Methods: In a population-based prospective cohort study, we assessed sugar-containing beverage intake at 1 year with a validated Food Frequency Questionnaire among 1,940 infants. Liver fat fraction and non-alcoholic fatty liver disease (liver fat fraction ≥5.0%) were assessed with Magnetic Resonance Imaging.
Results: Higher sugar-containing beverage intake at 1 year was not associated with higher liver fat accumulation at 10 years (p-value for trend 0.38). However, as compared to infants with <1.0 serving/day, those with >2.0 servings/day had the highest odds of non-alcoholic fatty liver disease (Odds Ratio 3.02 (95% Confidence Interval 1.34, 6.83)). These associations were largely independent of sugar-containing beverage intake and body mass index at school age.
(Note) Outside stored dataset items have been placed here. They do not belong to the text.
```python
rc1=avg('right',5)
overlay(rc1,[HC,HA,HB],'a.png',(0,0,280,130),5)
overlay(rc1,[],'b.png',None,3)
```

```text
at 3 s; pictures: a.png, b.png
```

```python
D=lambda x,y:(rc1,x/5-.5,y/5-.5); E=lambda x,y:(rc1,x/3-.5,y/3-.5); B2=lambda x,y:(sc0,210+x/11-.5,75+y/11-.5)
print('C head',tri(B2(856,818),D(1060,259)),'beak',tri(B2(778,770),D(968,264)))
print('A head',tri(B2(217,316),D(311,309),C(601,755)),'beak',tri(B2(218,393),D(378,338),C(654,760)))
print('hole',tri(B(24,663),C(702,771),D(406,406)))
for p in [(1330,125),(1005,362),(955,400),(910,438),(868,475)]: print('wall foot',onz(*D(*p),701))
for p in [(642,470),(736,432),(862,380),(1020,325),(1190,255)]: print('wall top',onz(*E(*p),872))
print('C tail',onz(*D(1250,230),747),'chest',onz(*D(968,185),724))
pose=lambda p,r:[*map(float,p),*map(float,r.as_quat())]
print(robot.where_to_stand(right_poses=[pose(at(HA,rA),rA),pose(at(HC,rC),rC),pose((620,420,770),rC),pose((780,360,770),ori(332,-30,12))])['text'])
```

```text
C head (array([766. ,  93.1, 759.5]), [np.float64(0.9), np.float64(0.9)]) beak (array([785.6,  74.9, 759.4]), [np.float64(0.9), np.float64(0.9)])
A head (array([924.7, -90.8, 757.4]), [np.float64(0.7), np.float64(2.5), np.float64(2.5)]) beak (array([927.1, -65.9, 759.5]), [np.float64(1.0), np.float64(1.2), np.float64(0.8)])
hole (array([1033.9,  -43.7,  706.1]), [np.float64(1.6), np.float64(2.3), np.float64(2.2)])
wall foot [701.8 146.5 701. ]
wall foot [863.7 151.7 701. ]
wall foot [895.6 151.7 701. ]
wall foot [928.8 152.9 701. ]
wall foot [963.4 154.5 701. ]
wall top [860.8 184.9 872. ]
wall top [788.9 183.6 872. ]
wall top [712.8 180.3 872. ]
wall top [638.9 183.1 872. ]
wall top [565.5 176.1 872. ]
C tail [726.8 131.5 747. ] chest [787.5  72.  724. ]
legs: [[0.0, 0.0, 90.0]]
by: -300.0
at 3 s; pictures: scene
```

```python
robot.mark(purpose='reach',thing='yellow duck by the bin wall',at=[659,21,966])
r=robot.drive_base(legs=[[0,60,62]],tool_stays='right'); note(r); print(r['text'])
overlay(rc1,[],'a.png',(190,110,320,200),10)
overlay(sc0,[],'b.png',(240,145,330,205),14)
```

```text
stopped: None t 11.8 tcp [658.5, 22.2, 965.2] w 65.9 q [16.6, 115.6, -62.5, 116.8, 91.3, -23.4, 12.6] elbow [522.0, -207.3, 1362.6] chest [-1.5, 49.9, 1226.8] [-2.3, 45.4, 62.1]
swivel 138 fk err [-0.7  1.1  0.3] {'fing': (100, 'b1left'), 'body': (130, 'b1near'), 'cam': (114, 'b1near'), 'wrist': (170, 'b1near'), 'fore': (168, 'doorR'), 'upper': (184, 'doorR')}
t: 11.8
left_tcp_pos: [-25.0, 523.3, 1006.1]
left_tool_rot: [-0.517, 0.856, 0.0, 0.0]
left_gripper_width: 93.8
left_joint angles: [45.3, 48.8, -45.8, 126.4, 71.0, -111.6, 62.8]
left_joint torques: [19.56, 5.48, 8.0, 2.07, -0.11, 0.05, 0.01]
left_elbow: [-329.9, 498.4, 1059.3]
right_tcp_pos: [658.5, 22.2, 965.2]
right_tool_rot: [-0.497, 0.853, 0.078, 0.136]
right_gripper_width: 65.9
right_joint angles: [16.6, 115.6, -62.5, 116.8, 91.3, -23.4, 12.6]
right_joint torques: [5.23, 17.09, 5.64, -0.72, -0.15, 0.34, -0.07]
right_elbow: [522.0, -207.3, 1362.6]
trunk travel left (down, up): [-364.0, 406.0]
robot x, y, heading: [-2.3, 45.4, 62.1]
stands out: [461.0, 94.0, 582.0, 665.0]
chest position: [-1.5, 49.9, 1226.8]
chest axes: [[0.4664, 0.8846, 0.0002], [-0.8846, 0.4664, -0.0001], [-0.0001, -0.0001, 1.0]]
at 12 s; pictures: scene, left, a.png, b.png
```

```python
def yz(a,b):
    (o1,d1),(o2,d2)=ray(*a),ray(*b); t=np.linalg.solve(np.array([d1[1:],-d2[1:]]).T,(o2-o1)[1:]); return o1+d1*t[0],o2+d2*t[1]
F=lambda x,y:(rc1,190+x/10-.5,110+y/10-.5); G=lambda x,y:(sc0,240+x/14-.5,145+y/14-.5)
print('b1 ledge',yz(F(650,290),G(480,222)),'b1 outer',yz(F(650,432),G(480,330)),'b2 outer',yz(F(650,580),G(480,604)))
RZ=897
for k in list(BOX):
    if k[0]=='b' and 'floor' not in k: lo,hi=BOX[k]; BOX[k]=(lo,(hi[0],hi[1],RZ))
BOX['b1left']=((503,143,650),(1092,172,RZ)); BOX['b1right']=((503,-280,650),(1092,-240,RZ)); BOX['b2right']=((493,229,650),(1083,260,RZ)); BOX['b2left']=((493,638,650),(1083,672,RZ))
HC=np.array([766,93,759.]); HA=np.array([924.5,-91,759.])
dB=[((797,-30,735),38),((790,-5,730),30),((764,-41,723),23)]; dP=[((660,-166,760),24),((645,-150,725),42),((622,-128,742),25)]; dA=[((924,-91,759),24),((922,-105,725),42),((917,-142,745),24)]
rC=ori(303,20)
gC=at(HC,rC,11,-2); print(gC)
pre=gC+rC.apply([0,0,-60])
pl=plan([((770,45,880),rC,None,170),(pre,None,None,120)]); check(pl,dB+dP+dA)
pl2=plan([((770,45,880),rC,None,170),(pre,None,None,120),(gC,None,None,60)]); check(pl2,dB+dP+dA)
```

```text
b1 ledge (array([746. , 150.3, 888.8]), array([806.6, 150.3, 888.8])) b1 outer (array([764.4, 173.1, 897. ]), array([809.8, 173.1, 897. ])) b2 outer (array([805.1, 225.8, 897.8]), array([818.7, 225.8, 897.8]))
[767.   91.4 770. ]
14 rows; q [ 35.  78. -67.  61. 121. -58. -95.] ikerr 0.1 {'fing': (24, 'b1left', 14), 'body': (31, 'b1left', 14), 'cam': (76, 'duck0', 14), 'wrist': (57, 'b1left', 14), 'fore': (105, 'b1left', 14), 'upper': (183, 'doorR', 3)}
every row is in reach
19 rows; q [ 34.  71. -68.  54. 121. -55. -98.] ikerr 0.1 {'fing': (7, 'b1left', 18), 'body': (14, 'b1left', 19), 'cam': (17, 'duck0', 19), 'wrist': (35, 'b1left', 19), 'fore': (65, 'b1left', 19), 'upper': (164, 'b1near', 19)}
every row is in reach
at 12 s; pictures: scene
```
Stratified analyses suggested stronger associations of sugar-containing beverage intake at 1 year with non-alcoholic fatty liver disease at 10 years among children of mothers with low educational attainment and among overweight or obese children.
Conclusions: Higher sugar-containing beverage intake in infancy was associated with non-alcoholic fatty liver disease in school age children, independent of sugar-containing beverage intake and body mass index at school age. Limiting the intake of sugar-containing beverage already in infancy may be helpful in preventing of liver steatosis at school age.